Jakarta – Wakil Ketua DPR RI, Sufmi Dasco Ahmad, meminta Komisi I DPR segera berkoordinasi dengan pemerintah untuk mengklarifikasi isu transfer data pribadi warga Indonesia ke Amerika Serikat. Isu ini mencuat seiring kesepakatan penurunan tarif impor menjadi 19 persen antara kedua negara.
Dasco menyatakan DPR belum bisa mengambil sikap resmi sebelum menerima penjelasan langsung dari pemerintah. Ia pun mendorong Komisi I untuk melakukan komunikasi secepatnya, bahkan jika diperlukan selama masa reses.
“Kami sudah minta kepada Komisi I untuk segera, bila perlu dalam masa reses ini, menghubungi pemerintah,” ujarnya dalam keterangan tertulis di Jakarta, Jumat (25/7).
Ia menegaskan pentingnya penjelasan dari kementerian atau lembaga terkait agar polemik ini tidak menimbulkan kesimpangsiuran informasi di masyarakat.
“Penting agar hal-hal terkait data ini bisa dipahami dengan lebih jelas oleh publik,” tambah Dasco.
Hingga kini, pimpinan DPR belum menetapkan sikap resmi terhadap isu transfer data tersebut. Menurut Dasco, sikap DPR akan ditentukan berdasarkan hasil pembicaraan teknis yang sedang berlangsung antara pemerintah dan pihak terkait.
Di sisi lain, Ketua Fraksi Partai Golkar, Sarmuji, menegaskan bahwa setiap kerja sama internasional, termasuk potensi transfer data pribadi, tetap mengacu pada ketentuan Undang-Undang Perlindungan Data Pribadi (UU PDP).
“Saya yakin pemerintah tidak akan bertindak di luar UU PDP. Prinsip utamanya tetap pada perlindungan hak warga negara dan kedaulatan hukum nasional,” tegasnya.

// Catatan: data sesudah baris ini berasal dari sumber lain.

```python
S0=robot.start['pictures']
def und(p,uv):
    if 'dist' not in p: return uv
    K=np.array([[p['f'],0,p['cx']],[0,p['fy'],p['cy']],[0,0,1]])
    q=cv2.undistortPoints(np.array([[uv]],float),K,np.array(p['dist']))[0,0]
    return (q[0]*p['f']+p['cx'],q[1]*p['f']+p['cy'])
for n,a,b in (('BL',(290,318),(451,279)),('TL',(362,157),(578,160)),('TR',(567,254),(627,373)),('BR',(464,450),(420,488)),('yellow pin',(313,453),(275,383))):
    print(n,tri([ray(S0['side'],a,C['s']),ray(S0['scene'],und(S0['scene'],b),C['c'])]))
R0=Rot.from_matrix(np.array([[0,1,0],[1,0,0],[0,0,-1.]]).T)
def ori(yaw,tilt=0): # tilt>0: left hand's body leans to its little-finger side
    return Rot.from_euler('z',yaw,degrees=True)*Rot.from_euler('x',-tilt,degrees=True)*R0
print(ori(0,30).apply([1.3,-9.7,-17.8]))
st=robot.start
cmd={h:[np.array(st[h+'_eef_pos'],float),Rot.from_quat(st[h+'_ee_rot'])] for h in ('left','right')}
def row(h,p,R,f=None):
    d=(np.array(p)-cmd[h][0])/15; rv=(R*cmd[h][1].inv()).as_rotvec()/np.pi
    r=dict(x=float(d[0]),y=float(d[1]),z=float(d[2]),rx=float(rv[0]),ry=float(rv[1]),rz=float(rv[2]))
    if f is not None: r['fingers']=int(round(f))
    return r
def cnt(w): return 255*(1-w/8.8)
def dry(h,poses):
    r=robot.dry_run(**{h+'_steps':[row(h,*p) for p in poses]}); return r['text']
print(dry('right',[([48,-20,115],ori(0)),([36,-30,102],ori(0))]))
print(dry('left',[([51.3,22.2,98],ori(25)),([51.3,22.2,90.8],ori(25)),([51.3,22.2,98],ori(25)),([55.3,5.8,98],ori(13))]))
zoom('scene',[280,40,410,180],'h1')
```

Sarmuji juga mengutip pernyataan resmi dari Gedung Putih yang menyebut Amerika Serikat akan mengikuti aturan hukum Indonesia dalam setiap proses transfer data pribadi.
Ia menekankan bahwa kesepakatan ini bukan bentuk penyerahan data secara bebas, melainkan langkah penguatan kerangka hukum dalam lalu lintas data lintas negara.
“Transfer data dilakukan secara selektif, legal, dan dalam pengawasan penuh otoritas Indonesia,” ujarnya.
Lebih lanjut, Sarmuji menegaskan bahwa kesepakatan tersebut masih dalam tahap pembahasan teknis dan belum menghasilkan keputusan final. Ia pun meminta pemerintah memberikan penjelasan terbuka kepada masyarakat demi menjaga kepercayaan publik.
“Isu data pribadi sangat sensitif. Pemerintah perlu memberi penjelasan yang lebih rinci agar tidak menimbulkan persepsi keliru,” tandasnya.
Ia juga menjelaskan bahwa kerja sama lintas batas terkait data bukanlah hal baru dan telah menjadi praktik umum di negara-negara maju, termasuk anggota G7. Menurutnya, langkah ini justru memberi jaminan hukum bagi warga Indonesia yang menggunakan layanan digital dari perusahaan teknologi berbasis di Amerika Serikat.